Sometimes unbelievers grasp the power of imagination and Spirit more freely than cautious believers. In his play Joan of Arc, George Bernard Shaw–an infamous critic of Christianity–depicts a scene where Joan is questioned by church authorities for the heresy of hearing God’s voice. Her critics tell her the voice comes from her imagination, and Joan replies simply, “Of course. That is how the messages of God come to us.”
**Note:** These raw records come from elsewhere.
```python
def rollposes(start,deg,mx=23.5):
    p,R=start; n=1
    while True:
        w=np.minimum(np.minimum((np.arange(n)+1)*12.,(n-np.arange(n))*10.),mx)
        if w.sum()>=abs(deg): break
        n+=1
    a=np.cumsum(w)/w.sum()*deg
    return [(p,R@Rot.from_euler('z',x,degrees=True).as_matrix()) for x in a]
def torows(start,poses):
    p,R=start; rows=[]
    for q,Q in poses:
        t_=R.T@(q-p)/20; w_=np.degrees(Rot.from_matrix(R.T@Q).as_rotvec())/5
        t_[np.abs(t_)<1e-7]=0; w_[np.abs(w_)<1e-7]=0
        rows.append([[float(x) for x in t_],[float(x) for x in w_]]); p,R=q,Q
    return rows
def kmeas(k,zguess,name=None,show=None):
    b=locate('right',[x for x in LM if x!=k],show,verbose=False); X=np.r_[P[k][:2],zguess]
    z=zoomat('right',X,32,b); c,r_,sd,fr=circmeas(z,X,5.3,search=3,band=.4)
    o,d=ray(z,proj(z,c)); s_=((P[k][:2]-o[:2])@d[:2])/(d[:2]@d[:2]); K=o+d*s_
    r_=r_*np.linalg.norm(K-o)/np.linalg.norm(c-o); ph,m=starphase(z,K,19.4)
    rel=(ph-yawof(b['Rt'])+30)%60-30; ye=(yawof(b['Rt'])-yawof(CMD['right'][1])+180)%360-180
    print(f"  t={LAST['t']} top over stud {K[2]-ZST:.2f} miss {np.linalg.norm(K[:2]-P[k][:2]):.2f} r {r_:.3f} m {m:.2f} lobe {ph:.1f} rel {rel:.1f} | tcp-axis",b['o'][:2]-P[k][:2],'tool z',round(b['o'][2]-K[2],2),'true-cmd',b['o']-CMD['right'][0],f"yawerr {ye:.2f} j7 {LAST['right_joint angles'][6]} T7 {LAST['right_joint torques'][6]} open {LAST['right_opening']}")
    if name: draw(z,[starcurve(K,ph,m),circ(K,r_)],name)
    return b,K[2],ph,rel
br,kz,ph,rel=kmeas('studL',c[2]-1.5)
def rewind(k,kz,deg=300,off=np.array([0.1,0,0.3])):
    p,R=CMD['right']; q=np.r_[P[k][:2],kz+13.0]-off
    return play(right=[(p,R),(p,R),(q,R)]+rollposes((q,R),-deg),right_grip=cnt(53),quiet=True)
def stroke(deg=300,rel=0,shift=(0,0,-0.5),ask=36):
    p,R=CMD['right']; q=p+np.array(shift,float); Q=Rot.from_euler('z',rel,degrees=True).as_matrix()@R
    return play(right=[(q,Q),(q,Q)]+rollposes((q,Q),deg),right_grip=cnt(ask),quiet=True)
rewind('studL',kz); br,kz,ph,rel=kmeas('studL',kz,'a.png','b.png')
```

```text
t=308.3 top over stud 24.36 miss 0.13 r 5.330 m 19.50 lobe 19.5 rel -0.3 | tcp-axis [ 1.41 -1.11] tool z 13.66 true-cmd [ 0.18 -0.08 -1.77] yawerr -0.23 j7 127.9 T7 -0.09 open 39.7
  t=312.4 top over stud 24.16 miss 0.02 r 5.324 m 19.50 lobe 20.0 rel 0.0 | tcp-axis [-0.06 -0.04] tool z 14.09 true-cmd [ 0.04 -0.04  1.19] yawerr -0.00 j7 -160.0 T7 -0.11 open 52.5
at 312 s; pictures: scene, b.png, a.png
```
Joan would still be considered a heretic today, burned at the modern stake of the social media. True, the Bible is our anchor. In the happy phrase of the King James translation it is our “more sure word of prophecy,” yet that implies there are other means of hearing his voice. I believe we were meant to engage the scripture in all the particulars–even the ones not mentioned, right down to the color of his eyes. It does not matter that we get the answer “right.” It matters that we enter into the real world of the scripture. As William Sampson says, “We do not know the particulars of his life, but we know it was filled with particulars . . . Jesus lived out his life as we do–from one concrete setting to another, one choice to another.” That’s why we should meditate on the color of Jesus’s eyes.
To imagine Jesus in this way is to position ourselves to live from one concrete choice to another with a chance of making the choices Jesus would have us make. For this week’s meditation, can you imagine the color of his eyes? Why not spend some time alone with him and gaze upon his face?